Wracam!

No, właśnie tak :) Wiem, wiem, zostawiłam Was bez słowa wyjaśnienia. Bardzo nie w porządku z mojej strony, zwłaszcza, że nie wiedziałam, czy i kiedy jeszcze tu wrócę... Kto odwiedza mój FP na Facebooku, ten coś tam pewnie słyszał, ale resztę z Was trochę niefajnie potraktowałam... Bo najpierw miałam nadzieję, że sprawa da się szybko naprostować, więc nic nie pisałam. Potem czekałam jeszcze trochę... a potem, gdy wyglądało już na to, że to na razie tyle w temacie blogowania ode mnie i koniec, jakoś trudno mi było się zmobilizować, by skrobnąć kilka słów. No, i tak, o.

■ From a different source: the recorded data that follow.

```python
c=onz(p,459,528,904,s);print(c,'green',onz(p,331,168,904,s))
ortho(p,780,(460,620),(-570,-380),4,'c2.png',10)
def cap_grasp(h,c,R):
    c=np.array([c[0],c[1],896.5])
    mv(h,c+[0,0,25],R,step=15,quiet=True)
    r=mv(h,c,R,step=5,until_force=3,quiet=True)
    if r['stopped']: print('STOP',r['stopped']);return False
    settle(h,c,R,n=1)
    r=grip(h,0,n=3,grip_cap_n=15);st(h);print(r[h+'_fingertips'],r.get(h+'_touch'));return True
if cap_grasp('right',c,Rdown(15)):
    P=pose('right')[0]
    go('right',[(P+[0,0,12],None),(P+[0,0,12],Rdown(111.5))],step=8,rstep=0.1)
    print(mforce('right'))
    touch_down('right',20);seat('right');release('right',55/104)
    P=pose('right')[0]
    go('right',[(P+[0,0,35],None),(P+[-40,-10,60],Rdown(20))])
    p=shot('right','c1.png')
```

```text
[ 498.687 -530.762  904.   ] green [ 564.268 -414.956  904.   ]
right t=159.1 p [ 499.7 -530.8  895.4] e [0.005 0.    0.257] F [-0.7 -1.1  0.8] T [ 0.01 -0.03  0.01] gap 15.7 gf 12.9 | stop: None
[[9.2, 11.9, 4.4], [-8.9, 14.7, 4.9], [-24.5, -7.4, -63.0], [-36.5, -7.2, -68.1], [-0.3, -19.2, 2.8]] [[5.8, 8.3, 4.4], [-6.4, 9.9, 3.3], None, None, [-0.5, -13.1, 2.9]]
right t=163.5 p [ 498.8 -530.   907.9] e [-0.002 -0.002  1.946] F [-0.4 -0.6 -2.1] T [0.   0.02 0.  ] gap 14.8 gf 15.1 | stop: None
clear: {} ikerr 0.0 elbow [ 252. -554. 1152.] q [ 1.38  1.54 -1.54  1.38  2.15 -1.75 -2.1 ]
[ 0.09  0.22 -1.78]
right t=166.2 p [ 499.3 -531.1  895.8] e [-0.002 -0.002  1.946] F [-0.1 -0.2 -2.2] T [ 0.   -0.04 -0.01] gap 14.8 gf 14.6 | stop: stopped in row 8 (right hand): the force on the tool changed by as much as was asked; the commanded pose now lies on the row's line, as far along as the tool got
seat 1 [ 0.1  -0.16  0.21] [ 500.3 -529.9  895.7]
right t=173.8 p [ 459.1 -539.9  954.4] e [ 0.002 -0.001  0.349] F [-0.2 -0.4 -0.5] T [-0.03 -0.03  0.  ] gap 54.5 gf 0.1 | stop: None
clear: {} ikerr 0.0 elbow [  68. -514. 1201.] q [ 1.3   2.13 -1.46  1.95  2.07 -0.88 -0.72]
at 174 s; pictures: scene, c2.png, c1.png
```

Właśnie - tylko słów kilka, bo zdjęć - już nie. Bo jak zwykle nie napisałam o co chodzi? Cóż, banalna sprawa - byłam taka zdolna i załatwiłam obiektyw. I cześć pieśni, bo to przecież jakby nie było blog może nie fotograficzny, ale bez zdjęć nie mający sensu kompletnie...

Rzecz jasna na nowy, porządny obiektyw kasy nie miałam, a naprawa dotychczasowego ciut mijała się ze zdrowym rozsądkiem... Aż wreszcie mój kochany...!!! M. stwierdził, że spróbujemy sami i... naprawiliśmy! Temi ręcami :) No, wiadomo, obiektyw niestety lepszy się od tego nie zrobił :D Ale znów działa! Wow! I uwaga, uwaga, będą nowe foty w Ushiilandii! Wracam do Was, hurra!!!

Zastanawiałam się tylko od czego zacząć po takim czasie? Przy tylu zaległościach, gdzie nasze poddasze zaliczyło już jakiś czas temu kurację odświeżającą i całą masę zmian i wygląda inaczej od dość dawna, a ja, przez przeróżne wydarzenia losowe, których zwieńczeniem było roztrzaskanie obiektywu, straciłam bezpowrotnie możliwość pokazywania Wam tych zmian na bieżąco... Gdzie powstało tak wiele różnych prac, którymi być może udałoby mi się zainspirować choć kilka osób... No nie umiałam wybrać, więc... będzie malutka zajawka, tak na rozgrzewkę :)


Zaciekawiłam Was choć troszkę? Mam nadzieję, bo tym razem już nie zniknę, wrócę do Was  niebawem :) Pozdrawiam!